Due aspetti secondo me sono importanti. Il primo: Gesù non ha mai predicato la rassegnazione, non è fatalista, non ha mai detto “è così la vita e dobbiamo sopportare i dolori che ci affliggono”, non ha mai detto che il dolore ci avvicina a Dio, non ha nemmeno mai invitato qualcuno ad offrire il proprio dolore a Dio, non ha mai avuto atteggiamenti doloristici: lui sa che non è il dolore che salva, ma l’amore. Quando lui incontra le persone, i suoi atti sono rivolti a reintegrare la persona nella sua dignità, nel ridare la capacità di relazione ad ogni persona, la possibilità dello stare insieme, della vita in comune, la capacità di vivere gli affetti.
Gesù non è mai stato amico del male e del dolore. Egli combatte il male, cerca di restituire l’integrità della salute e della vita al malato, lotta contro la malattia, dice di no al male che sfigura l’uomo.
È come il grido che abbiamo ascoltato nella prima lettura di Giobbe che non accetta il dolore, e si ribella a tutto il male che si abbattuto su di lui fino a bestemmiare Dio; e alla risposta di Dio che accetta l’atteggiamento di Giobbe, rifiutando invece la posizione dei suoi amici che cercano di giustificare il dolore chiedendo a Giobbe di accettarlo. Gesù non ci chiede di accettare il nostro dolore, ci chiede di lottare contro il dolore perché è contro l’uomo. Gesù non vuole altro che la nostra salvezza, il nostro benessere. Gesù ci chiede di lottare contro il male e il dolore senza rinunciare ad amare. Nell’amore possiamo affrontare la sofferenza insieme a Gesù e sperimentare la gioia di chi vive e spende la propria vita per amore.

Il secondo aspetto nel rapporto di Gesù con il dolore è il fatto che per lui guarire è il segno del Regno di Dio. La sua parola è forte ed efficace e si manifesta attraverso dei segni.
Quelli che noi chiamiamo miracoli per Gesù sono i segni che la sua parola è efficace, è forte, per cui arriverà a dire che se accadono queste guarigioni vuol dire che è “giunto a voi il regno di Dio” (Cf, Lc 11,20).

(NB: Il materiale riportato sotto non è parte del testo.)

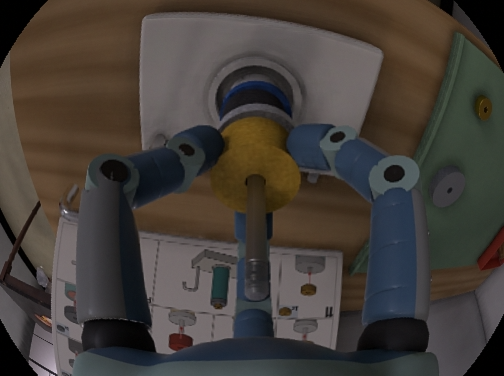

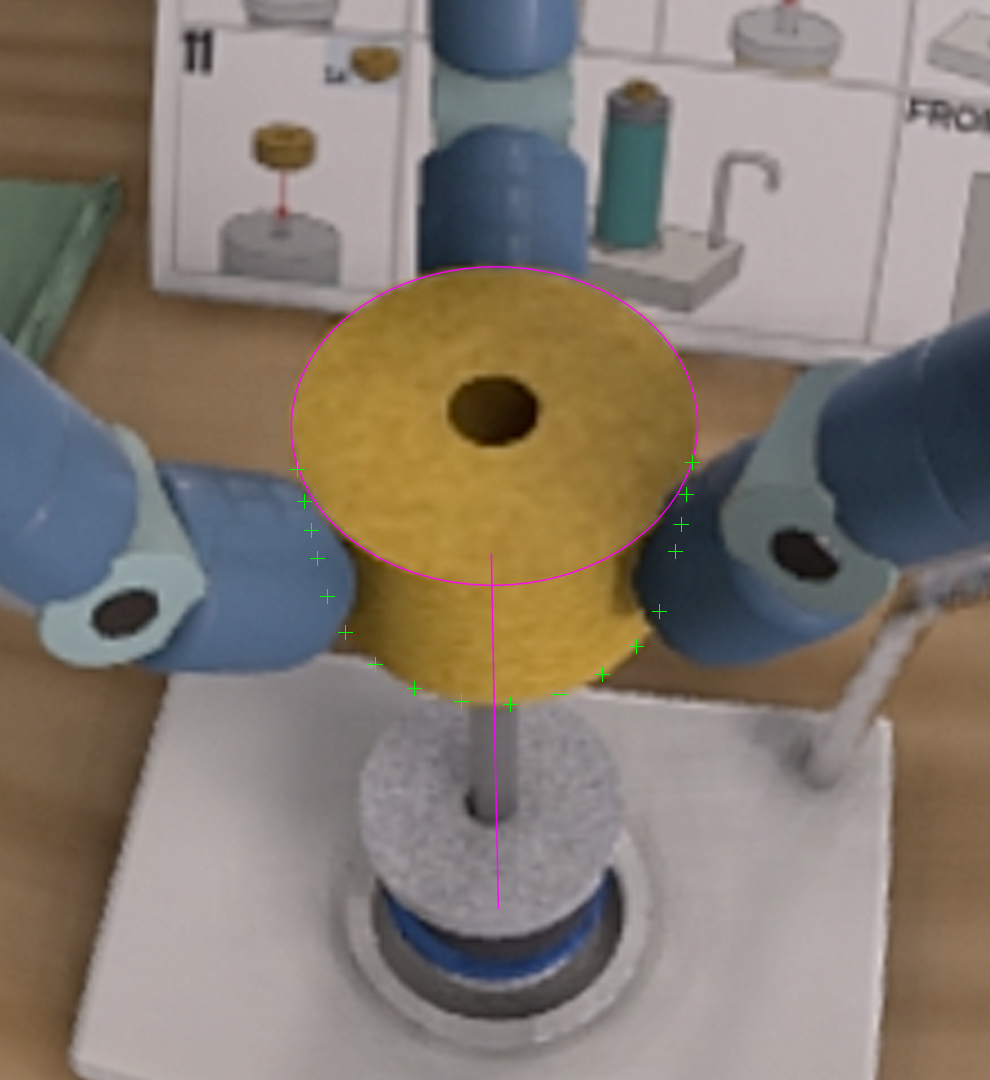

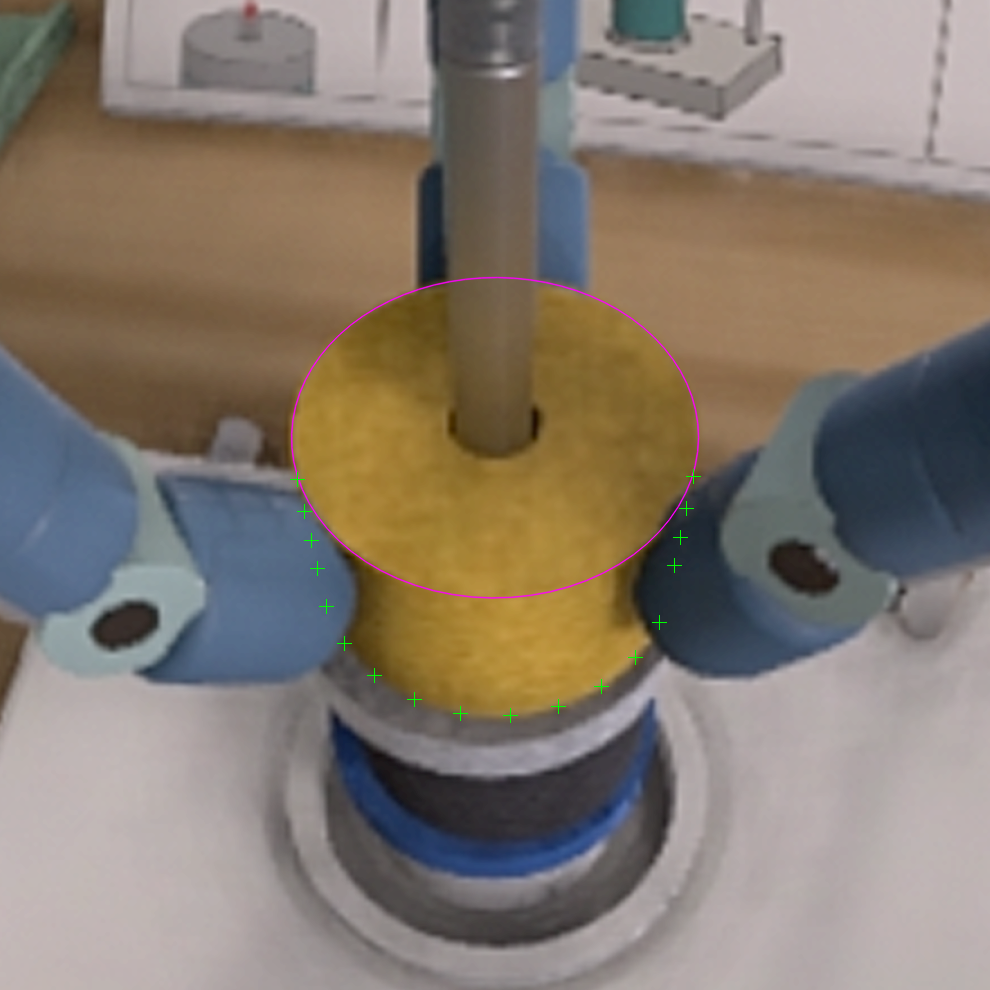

Gesù chiede ai suoi discepoli e a noi, di accogliere le guarigioni come segni. Il segno ci interroga sul significato del gesto, chiede di ricercare la realtà di cui il gesto è segno.
Quando la gente accorre da lui per ricevere miracoli, l’abbiamo ascoltato anche nel vangelo di oggi (“tutti ti cercano”), non si ferma a raccogliere consensi e a godersi gli applausi, ma preferisce uscire e andare altrove «Andiamocene altrove, nei villaggi vicini, perché io predichi anche là; per questo infatti sono venuto!».
Gesù ci chiede di lasciare spazio lui e la sua parola e in lui sentire la forza di quell’amore che sa affrontare anche il dolore e il male.

Il brano del vangelo di oggi si conclude con Gesù che la mattina presto, quando è ancora buio, ha bisogno di trovare un luogo deserto per pregare, per vivere un momento di intimità con il Padre. Lui che è un tutt’uno con il Padre, lui che è Dio stesso, ha bisogno di pregare. È questa intimità con il Padre che dona gioia e forza, che dà senso e significato alla vita. Anche noi abbiamo bisogno di fermarci in intimità con il Padre, di sentire il suo amore che ci dà forza. La preghiera sia davvero uno spazio e un tempo per vivere insieme a Gesù l’intimità con il Padre per scoprire il suo amore e nel suo amore avere la forza e il coraggio di saper affrontare anche i momenti più difficili.